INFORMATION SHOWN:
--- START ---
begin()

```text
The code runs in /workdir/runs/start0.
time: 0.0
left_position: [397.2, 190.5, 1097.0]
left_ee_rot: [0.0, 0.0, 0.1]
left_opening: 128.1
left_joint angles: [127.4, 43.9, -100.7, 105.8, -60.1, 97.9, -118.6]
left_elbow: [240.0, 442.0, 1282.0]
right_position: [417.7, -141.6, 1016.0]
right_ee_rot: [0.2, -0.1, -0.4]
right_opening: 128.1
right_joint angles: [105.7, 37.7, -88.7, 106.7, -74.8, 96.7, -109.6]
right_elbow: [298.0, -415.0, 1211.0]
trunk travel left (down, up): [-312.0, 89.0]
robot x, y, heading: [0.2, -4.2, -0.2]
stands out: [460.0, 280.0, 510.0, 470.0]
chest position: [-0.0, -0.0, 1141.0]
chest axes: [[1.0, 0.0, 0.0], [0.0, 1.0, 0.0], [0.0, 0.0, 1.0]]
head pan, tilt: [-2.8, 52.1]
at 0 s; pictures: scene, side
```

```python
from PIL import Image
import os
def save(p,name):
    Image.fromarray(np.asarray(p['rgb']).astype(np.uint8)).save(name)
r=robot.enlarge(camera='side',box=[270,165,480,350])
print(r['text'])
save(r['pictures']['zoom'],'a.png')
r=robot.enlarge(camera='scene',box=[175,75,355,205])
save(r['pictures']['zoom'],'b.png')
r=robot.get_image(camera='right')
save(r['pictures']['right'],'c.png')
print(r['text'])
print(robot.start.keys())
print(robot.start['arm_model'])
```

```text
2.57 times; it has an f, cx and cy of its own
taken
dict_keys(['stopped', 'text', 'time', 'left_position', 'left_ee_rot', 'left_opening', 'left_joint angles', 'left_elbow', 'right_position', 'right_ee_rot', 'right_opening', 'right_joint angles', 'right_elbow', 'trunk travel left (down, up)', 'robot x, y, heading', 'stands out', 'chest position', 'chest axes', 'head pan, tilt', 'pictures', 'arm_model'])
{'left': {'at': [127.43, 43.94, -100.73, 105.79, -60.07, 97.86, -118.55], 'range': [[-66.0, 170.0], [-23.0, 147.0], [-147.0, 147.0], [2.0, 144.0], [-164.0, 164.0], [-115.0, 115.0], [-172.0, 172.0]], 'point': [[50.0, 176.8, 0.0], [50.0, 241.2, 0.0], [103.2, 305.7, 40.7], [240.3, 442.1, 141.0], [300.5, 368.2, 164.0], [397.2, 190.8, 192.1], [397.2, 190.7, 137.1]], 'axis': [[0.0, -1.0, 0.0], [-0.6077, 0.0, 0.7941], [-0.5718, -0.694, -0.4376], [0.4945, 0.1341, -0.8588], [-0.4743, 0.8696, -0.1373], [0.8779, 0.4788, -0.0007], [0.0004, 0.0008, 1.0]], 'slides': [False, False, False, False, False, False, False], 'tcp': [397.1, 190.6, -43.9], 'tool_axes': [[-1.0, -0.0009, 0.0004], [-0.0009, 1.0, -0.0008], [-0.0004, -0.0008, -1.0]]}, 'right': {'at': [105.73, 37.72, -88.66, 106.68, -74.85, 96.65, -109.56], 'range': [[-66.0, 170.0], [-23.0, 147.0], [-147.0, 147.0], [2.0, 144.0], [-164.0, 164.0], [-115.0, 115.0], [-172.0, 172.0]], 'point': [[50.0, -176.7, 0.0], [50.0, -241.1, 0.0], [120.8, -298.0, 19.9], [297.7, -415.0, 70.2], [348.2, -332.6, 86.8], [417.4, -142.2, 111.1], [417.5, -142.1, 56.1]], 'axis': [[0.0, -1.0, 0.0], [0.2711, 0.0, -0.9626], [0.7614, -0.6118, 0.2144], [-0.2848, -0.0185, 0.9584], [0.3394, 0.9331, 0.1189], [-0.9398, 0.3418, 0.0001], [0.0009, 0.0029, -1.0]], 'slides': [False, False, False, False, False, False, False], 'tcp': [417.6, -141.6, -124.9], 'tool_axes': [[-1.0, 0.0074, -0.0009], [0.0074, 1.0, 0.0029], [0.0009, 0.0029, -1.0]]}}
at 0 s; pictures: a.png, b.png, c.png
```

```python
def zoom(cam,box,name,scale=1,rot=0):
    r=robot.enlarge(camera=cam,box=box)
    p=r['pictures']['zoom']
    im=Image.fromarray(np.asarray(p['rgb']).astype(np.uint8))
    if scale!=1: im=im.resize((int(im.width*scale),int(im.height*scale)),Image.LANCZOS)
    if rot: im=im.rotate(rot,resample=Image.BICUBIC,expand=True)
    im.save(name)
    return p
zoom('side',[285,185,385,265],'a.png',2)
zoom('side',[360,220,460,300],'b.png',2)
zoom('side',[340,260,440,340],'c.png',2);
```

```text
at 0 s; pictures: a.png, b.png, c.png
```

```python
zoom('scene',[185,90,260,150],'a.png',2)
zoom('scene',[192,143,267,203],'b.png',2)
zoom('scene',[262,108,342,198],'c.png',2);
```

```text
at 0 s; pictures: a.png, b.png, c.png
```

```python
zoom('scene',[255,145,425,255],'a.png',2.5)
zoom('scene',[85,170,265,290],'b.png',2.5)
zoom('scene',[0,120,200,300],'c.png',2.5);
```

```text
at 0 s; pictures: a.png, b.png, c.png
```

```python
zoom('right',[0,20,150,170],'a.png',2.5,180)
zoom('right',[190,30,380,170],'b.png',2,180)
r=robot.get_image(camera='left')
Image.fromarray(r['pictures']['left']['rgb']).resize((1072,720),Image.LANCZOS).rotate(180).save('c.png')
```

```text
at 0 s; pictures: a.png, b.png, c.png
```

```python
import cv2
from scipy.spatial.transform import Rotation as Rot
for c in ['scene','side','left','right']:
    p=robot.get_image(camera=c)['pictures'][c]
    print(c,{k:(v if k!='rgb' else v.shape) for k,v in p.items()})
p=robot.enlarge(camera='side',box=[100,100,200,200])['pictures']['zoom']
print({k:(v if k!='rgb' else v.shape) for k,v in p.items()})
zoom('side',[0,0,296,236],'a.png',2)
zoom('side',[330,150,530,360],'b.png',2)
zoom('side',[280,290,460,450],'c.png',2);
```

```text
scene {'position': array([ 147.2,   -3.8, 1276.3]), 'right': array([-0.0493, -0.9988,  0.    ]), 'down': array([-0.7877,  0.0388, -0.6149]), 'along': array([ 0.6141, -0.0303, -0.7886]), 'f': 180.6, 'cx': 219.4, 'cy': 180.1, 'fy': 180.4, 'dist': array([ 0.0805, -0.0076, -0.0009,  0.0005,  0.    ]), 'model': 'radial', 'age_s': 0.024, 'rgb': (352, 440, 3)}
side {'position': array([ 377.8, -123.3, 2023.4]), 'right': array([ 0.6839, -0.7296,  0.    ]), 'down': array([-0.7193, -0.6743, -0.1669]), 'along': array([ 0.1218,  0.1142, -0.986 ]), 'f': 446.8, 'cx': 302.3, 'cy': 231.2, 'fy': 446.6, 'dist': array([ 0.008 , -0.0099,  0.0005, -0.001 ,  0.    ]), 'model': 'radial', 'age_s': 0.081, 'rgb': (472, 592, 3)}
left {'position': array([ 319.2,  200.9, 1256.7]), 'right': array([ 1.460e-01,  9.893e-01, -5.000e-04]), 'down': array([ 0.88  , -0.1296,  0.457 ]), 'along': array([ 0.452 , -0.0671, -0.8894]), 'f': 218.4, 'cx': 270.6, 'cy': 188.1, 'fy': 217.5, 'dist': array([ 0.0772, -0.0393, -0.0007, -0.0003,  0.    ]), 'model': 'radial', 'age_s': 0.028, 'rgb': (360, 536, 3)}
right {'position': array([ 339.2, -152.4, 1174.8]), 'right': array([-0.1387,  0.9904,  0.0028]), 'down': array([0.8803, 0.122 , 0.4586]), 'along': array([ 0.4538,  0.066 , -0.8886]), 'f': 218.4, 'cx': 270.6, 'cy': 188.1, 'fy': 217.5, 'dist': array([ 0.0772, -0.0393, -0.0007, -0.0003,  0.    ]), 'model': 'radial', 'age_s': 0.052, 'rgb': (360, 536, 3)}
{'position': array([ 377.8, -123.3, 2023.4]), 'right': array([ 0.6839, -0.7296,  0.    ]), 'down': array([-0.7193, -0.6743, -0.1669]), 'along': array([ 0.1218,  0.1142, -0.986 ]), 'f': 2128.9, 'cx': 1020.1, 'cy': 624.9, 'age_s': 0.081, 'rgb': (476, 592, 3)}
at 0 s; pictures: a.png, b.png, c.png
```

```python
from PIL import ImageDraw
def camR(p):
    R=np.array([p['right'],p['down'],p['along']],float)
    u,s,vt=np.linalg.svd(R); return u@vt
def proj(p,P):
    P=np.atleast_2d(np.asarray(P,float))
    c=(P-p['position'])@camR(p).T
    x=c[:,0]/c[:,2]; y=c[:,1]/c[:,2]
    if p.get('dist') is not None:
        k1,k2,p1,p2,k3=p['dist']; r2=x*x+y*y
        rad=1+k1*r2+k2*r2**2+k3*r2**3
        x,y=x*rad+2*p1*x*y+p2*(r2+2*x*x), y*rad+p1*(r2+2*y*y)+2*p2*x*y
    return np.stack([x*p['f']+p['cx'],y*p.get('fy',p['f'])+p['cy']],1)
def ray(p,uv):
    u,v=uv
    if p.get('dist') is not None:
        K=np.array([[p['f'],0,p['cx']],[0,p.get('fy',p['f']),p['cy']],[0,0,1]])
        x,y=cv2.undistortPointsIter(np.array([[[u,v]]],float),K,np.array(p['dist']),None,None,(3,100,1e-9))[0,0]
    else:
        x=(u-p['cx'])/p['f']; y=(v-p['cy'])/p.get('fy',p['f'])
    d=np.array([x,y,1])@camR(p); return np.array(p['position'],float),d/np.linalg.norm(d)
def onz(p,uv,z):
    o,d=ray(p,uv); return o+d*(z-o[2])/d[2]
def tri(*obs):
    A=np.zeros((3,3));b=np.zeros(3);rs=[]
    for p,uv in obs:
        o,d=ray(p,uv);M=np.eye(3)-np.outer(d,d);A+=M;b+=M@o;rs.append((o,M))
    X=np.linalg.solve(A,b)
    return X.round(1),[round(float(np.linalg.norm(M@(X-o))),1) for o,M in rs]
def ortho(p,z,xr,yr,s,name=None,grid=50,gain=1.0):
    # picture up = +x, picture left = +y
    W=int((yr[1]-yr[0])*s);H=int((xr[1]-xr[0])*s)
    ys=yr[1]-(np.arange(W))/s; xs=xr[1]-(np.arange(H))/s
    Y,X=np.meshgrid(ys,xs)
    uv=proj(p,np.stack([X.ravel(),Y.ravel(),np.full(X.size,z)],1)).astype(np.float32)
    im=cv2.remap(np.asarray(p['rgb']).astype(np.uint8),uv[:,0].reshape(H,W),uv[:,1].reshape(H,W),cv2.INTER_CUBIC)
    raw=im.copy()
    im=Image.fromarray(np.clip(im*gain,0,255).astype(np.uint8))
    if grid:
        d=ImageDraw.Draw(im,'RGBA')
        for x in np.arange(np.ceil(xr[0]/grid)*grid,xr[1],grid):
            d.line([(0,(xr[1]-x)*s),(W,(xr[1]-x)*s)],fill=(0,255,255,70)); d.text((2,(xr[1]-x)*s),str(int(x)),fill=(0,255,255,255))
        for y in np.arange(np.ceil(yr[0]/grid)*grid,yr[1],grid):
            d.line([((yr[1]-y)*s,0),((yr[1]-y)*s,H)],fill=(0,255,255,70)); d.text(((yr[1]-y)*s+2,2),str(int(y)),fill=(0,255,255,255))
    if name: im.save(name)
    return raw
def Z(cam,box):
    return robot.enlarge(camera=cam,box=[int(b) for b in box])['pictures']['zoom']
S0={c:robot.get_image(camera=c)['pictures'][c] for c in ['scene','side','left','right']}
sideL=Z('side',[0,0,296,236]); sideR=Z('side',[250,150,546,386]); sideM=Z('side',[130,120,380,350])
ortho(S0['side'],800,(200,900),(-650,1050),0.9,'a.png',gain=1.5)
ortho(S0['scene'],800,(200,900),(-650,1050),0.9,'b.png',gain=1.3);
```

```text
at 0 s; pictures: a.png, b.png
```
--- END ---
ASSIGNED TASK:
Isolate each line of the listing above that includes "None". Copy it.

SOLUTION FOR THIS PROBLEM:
    if p.get('dist') is not None:
    if p.get('dist') is not None:
        x,y=cv2.undistortPointsIter(np.array([[[u,v]]],float),K,np.array(p['dist']),None,None,(3,100,1e-9))[0,0]
def ortho(p,z,xr,yr,s,name=None,grid=50,gain=1.0):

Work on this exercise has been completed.